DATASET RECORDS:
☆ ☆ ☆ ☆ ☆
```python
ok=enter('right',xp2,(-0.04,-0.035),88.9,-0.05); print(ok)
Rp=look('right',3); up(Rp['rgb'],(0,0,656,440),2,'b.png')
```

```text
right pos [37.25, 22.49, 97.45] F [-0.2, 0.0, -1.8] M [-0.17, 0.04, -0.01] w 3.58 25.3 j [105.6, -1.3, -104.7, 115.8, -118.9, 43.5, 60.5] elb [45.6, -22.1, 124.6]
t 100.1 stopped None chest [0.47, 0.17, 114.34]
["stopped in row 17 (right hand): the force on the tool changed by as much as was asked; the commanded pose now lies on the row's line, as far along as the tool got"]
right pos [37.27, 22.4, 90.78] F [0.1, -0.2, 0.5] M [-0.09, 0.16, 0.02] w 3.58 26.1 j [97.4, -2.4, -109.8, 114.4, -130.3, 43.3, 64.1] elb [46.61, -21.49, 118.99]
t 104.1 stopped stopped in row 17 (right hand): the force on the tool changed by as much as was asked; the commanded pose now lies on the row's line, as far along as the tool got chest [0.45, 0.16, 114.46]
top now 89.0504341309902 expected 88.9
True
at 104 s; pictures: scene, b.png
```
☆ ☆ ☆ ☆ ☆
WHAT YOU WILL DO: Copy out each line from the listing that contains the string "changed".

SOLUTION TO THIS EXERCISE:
["stopped in row 17 (right hand): the force on the tool changed by as much as was asked; the commanded pose now lies on the row's line, as far along as the tool got"]
t 104.1 stopped stopped in row 17 (right hand): the force on the tool changed by as much as was asked; the commanded pose now lies on the row's line, as far along as the tool got chest [0.45, 0.16, 114.46]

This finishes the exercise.